The novel coronavirus pandemic and longstanding economic trouble have reduced the North Korean birthrate and put added strain on families throughout the isolated totalitarian state, prompting the leadership to begin a drive to discourage divorce.

In North Korea, the government controls most of the economy, and the country’s political isolation makes it extremely impoverished. Though private business has been somewhat tolerated in recent decades, much of it falls to women as men are largely employed in the vast North Korean military or state-run enterprises.

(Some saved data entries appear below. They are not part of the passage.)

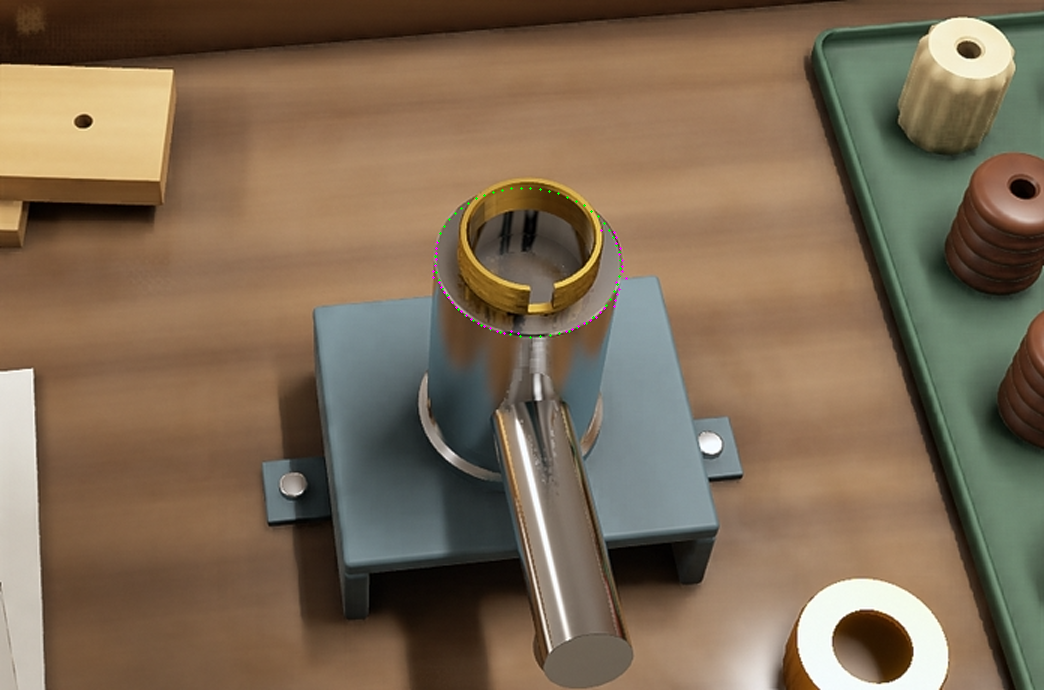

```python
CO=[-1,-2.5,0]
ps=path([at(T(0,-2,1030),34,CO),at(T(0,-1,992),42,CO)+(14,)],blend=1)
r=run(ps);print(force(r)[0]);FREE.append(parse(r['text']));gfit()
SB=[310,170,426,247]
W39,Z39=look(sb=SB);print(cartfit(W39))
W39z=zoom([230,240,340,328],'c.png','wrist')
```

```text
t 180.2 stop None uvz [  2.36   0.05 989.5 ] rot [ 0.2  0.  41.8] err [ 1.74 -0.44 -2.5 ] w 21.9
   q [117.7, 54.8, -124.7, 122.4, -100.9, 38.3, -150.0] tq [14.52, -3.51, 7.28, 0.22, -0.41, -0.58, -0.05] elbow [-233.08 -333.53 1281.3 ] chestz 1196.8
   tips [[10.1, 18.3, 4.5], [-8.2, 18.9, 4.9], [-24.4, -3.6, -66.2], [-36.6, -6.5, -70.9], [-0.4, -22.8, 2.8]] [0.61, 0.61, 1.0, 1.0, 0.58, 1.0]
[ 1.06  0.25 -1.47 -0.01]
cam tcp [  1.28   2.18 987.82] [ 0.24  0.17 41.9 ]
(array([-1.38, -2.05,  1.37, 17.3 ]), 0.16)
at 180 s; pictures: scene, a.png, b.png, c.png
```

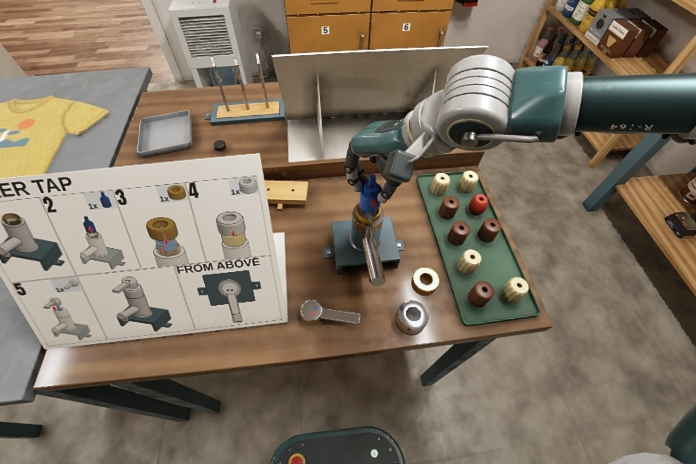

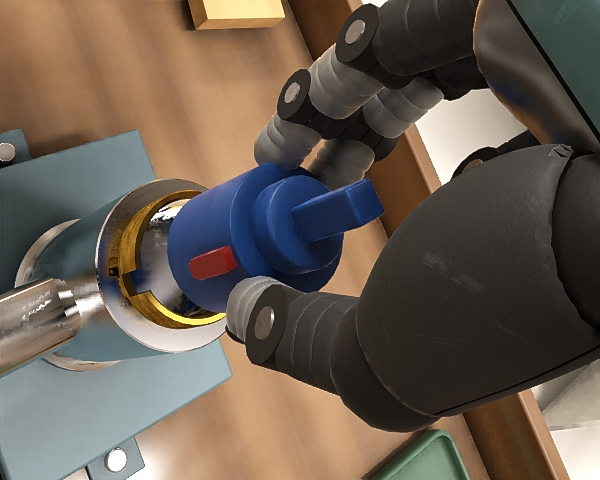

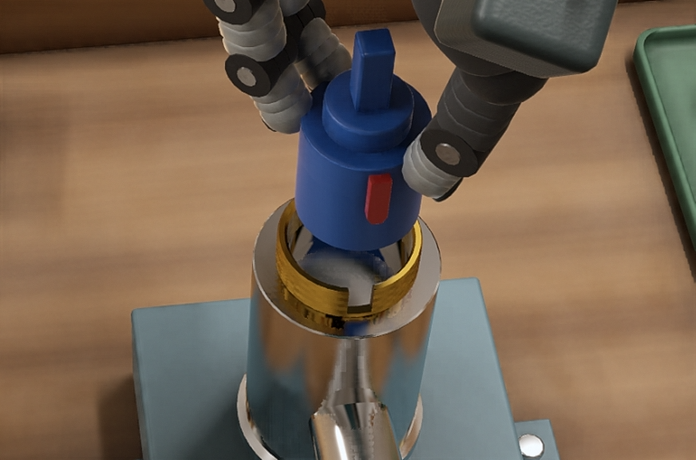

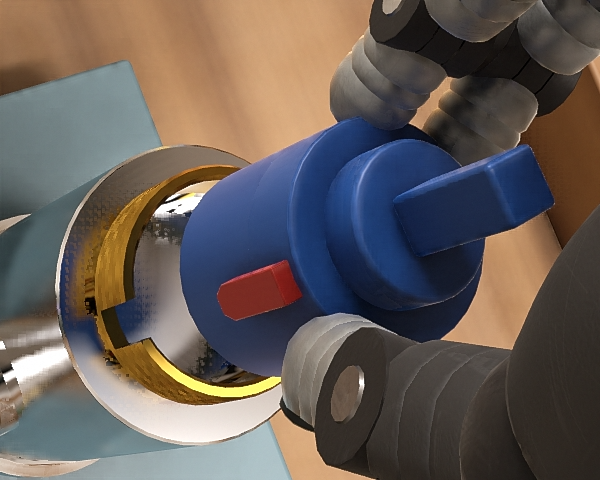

According to an April 5 article by Radio Free Asia (RFA), this has pushed women to work harder and longer hours so as to supplement their husbands’ often barebones pay. As a result, modern North Korean families are having fewer children than in previous generations.

RFA, a U.S. government-sponsored outlet, described the anti-divorce campaign in a March 30 piece:

“Divorce is against the party line and policy, [and] it must be somehow eliminated,” a North Korean source said of lectures given by the Korean Workers Party-controlled Socialist Women’s Union of Korea.

The source, a resident in the mountainous northern city of Ryanggang, said that residents felt the speeches did not address the regime’s failure to provide or allow better living conditions, and instead shoved these issues under the rug by pinning the blame for familial instability on women.

“These days the government simply tells people to have more kids and doesn’t provide any food, so women who have to work to feed their families are giving up on childbirth to focus on business,” a woman living in the province of North Pyong’an told RFA.

“Because of this reality, the number of students enrolled in elementary school is decreasing.” 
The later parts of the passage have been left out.